The following terms, as used herein, shall have the following
meanings:
(a)
"Board"
shall mean the Board of Directors of the Company.
(b)
"Bonus"
shall mean any annual incentive bonus award granted pursuant to the
Plan, the payment of which shall be contingent upon the attainment
of Performance Goals with respect to a Plan Year.
(c)
"Code"
shall mean the Internal Revenue Code of 1986, as amended from time
to time.
(d)
"Committee"
shall mean the Compensation Committee of the Board, any
subcommittee thereof or any successor thereto designated by the
Board to administer the Plan, the members of which satisfy the
requirements specified in Section 5 hereof.
(e)
"Company"
shall mean Peter Kiewit Sons', Inc., a Delaware corporation, or any
successor corporation.
(f)
"Covered
Employee" shall have the meaning set forth in Section 162(m)(3) of
the Code (or any successor provision).
(g)
"Executive
Officers" shall mean an officer of the Company who, as of the
beginning of a Plan Year, is an "executive officer" within the
meaning of Rule 3b-7 promulgated under the Securities Exchange Act
of 1934, as amended.
(h)
"Participant"
shall mean the Covered Employees and any other Executive Officer
selected by the Committee to participate in the Plan.
(i)
“Performance
Criteria” shall mean the performance criteria listed in
Section 3 from among which the Committee may set Performance Goals
for each Plan Year.
(j)
"Performance
Goals" shall mean the performance goals established by the
Committee from among the Performance Criteria listed in Section 3
which must be met during the Plan Year as a condition of the
Participant's receipt of payment of a Bonus.
(k)
"Plan"
shall mean the Peter Kiewit Sons', Inc. 2004 Bonus Plan, as set
forth herein and as amended from time to time.
(l)
"Plan
Year" shall mean the Company's fiscal year.
3.
Performance
Goals .
(a) Not later than ninety (90) days after the commencement of
any Plan Year (or such other date as may be necessary to secure the
performance-based compensation exemption from the deduction limits
of Section 162(m) of the Code), Performance Goals for the Plan Year
shall be established by the Committee in writing based on or in
terms of one or more or any combination of the following
Performance Criteria: stock price, revenues, net income, earnings
per share, or return on equity. As such, the Performance Goals may
be based upon the Company’s “net income before earnings
or loss attributable to redeemable common stock” (or similar
or equivalent captioned line item on the Company’s financial
statements) (“Income”). Performance Goals may be
expressed in terms of Company-wide objectives or in terms of
objectives that relate to the performance of a business unit,
department or function within the Company or a subsidiary. In
setting the Performance Goals for a Plan Year, the Committee may
specify in advance that the effects of anticipated unusual charges
or income items which may be distortive of financial results for
the Plan Year will be excluded.
(b)
The
determination of whether Performance Goals have been met shall (i)

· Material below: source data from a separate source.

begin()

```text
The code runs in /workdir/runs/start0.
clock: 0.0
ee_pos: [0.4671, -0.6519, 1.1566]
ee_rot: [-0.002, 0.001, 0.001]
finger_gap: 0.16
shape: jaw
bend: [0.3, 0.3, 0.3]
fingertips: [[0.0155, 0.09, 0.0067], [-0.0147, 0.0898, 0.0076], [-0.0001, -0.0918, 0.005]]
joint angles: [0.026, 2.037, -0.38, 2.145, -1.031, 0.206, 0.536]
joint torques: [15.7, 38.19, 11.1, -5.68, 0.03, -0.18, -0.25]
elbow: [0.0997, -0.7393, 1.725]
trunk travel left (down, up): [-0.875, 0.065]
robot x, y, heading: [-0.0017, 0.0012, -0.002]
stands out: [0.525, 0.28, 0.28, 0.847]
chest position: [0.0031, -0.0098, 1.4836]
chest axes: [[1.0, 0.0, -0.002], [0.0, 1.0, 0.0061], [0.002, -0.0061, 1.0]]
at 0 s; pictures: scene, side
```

to the extent applicable, be based on financial results reflected
in the Company’s audited financial statements prepared in
accordance with generally accepted accounting principles and
reported upon by the Company's independent accountants and (ii) be
objective, so that a third party having knowledge of the relevant
facts could determine whether such Performance Goals are met.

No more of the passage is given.